Leong Wai Kay v Carrefour Singapore Pte Ltd is significant because it clarifies the relationship between criminal penalties and civil restitution under Singapore’s Prevention of Corruption Act. For practitioners, the case provides authoritative guidance that s 14(1) civil recovery is not barred by the existence of a conviction or by the payment of a s 13(1) penalty. This is particularly important in advising corporate clients on post-conviction recovery strategies and in assessing the risk of “double recovery” arguments.

The decision also reinforces a broader statutory interpretation principle: where Parliament has preserved a right and has not indicated that later provisions curtail it, courts will not presume that earlier or existing rights are removed. The Court’s reliance on the historical development of the principal’s right to recover bribes underscores that the Act’s civil remedy is rooted in established legal doctrine and is not merely ancillary to criminal punishment.

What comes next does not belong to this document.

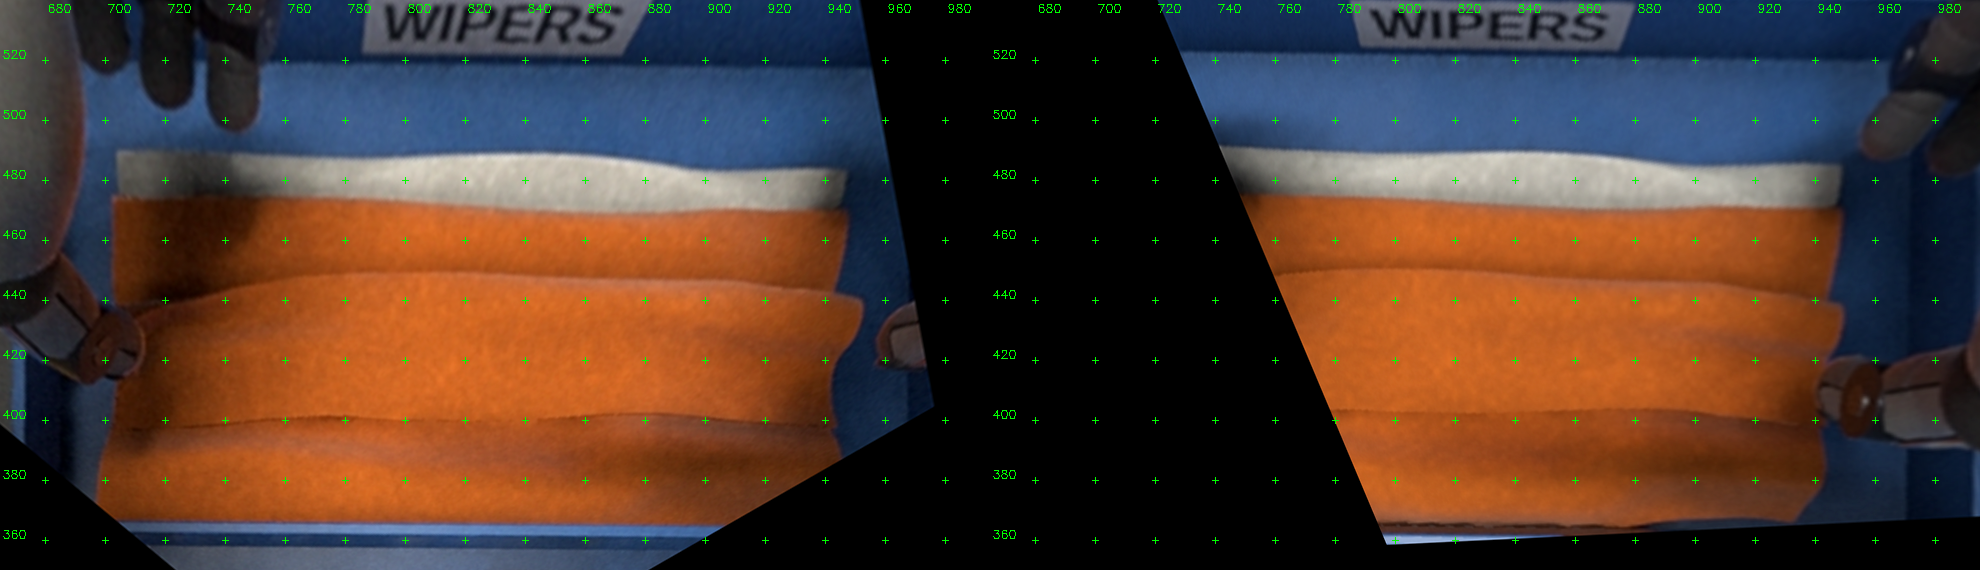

From a compliance and litigation perspective, the case has practical implications for both employers and employees. Employers can pursue civil recovery as a matter of statutory right, while employees convicted of corruption should expect that criminal disgorgement through s 13(1) does not necessarily exhaust their financial exposure. For law students and litigators, the case is also a useful study in how courts reconcile restitutionary civil remedies with punitive criminal sanctions within a single legislative framework.

Legislation Referenced

Cases Cited

  • Fawcett v Whitehouse (1829) 1 Russ & M 132; 39 ER 51
  • Boston Deep Sea Fishing and Ice Company v Ansell (1888) 39 Ch D 339
  • In re Cuno (1889) 43 Ch D 12
  • T Mahesan v Malaysian Government Officers’ Co-operative Housing Society [1978] 1 MLJ 149
  • Tan Kwang Joo v PP [1989] SLR 496
  • Carrefour Singapore Pte Ltd v Leong Wai Kay [2006] 4 SLR 412
  • Leong Wai Kay v Carrefour Singapore Pte Ltd [2007] SGCA 26

Source Documents

This article analyses [2007] SGCA 26 for legal research and educational purposes. It does not constitute legal advice. Readers should consult the full judgment for the Court's complete reasoning.